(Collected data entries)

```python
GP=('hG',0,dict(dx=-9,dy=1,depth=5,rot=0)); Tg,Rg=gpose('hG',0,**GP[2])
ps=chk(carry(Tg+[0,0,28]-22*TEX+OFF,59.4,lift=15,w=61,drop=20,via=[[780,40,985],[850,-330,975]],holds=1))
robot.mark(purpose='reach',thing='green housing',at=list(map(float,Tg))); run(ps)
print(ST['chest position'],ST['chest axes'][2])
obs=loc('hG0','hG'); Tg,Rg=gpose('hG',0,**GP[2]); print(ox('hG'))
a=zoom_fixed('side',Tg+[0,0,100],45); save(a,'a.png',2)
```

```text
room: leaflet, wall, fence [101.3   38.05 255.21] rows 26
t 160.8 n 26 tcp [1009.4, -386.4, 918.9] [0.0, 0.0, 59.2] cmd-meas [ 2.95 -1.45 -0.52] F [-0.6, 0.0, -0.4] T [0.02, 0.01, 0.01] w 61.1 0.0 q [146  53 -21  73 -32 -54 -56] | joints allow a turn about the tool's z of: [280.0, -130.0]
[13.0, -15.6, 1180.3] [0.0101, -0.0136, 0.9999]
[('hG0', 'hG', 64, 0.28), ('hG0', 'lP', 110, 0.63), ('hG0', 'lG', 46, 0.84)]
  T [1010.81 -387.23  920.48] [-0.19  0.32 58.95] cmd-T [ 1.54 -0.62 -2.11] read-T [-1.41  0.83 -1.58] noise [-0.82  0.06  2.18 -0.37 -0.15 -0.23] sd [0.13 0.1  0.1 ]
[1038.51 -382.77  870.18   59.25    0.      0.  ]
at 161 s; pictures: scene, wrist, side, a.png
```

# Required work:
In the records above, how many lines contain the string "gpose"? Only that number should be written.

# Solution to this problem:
2